Furthermore, Zhang et al. [87] performed laboratory tests in patients with different severity levels of COVID-19 (mild, severe and extreme severe) and also reported the significant increase of ferritin in patients as the severity of disease (p˂ 0.01), especially when comparing the mild group with the extreme severe group. In addition, CD4+ T cells, CD8+ T cells and B cells gradually decreased with disease severity, showing to be negatively correlated.

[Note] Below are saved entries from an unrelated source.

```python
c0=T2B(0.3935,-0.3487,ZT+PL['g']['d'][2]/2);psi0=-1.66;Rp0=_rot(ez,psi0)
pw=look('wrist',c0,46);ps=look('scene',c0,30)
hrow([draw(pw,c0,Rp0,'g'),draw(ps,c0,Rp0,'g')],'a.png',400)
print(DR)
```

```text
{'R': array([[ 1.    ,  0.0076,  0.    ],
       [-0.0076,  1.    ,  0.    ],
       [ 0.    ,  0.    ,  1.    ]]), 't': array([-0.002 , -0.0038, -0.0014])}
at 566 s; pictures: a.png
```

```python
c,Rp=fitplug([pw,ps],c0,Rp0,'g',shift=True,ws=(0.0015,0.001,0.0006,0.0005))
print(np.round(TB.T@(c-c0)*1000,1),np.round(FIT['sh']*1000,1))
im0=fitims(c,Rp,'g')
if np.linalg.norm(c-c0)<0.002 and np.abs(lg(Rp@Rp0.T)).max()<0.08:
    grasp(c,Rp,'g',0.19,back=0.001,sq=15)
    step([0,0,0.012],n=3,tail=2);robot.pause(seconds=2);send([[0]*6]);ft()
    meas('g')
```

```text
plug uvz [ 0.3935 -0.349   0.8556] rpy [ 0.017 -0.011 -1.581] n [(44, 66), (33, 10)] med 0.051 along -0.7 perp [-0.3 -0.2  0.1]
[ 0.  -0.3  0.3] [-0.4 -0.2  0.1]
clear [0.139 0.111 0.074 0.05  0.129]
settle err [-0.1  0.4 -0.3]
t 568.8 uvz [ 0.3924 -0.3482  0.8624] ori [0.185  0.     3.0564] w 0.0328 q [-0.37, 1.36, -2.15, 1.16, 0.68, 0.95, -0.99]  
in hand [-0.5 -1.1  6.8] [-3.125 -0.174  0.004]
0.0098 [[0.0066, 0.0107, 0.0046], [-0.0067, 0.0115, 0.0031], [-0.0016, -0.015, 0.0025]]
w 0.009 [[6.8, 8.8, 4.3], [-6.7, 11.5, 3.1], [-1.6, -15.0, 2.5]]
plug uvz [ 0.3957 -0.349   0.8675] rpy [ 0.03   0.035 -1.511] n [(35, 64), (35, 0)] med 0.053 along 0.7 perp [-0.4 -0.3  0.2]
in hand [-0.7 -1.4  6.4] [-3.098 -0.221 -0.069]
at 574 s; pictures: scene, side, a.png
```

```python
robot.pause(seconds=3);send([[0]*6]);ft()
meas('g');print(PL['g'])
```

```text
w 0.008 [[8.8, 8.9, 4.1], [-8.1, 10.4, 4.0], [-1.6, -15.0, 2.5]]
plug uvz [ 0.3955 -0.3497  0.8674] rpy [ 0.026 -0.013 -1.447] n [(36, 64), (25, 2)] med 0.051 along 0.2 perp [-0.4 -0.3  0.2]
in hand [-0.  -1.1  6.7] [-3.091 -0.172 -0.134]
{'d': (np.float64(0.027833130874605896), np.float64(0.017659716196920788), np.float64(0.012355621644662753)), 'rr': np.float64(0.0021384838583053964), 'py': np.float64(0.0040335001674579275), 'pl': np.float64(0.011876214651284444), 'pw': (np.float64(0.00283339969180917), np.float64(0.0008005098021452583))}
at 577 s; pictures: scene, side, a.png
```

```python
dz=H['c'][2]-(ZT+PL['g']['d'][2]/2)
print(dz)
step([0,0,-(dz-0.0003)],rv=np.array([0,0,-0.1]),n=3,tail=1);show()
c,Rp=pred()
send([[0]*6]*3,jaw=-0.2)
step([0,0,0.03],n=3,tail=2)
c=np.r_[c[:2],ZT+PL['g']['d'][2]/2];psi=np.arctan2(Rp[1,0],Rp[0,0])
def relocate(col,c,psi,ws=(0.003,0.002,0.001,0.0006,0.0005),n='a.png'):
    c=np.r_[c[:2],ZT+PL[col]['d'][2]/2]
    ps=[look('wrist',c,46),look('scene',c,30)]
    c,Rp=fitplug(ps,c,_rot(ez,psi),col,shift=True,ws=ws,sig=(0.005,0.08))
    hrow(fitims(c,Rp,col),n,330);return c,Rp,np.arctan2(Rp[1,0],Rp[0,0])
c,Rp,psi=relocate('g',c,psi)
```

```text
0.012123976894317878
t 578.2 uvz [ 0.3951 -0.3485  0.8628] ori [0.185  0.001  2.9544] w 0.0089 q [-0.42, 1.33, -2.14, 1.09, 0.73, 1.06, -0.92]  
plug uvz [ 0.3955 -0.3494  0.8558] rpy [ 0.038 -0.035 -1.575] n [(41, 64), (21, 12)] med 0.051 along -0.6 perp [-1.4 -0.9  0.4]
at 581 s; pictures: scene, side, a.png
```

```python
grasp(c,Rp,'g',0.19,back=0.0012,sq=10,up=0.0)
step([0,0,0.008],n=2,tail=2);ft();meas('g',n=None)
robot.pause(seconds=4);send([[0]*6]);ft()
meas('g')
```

The effect of covid-19 infection on hemoglobin, serum iron and serum ferritin levels

Review of the most important literatures published recently about the effect of covid-19 infection on hemoglobin, serum iron and serum ferritin level are listed in the following tables (2-4).

Table 2: The main findings of hemoglobin concentration in (covid-19) patients.

Table 3: The main findings in some reviewed studies with regard to ferritin level.

Table 4: The main findings in some reviewed studies with regard to serum iron measurement

It can be concluded that COVID-19 manifests itself in many complications as well as physiological and biochemical alterations. The current review highlighted the relationship between COVID-19 infection, hemoglobin level, and iron metabolism among COVID-19 patients.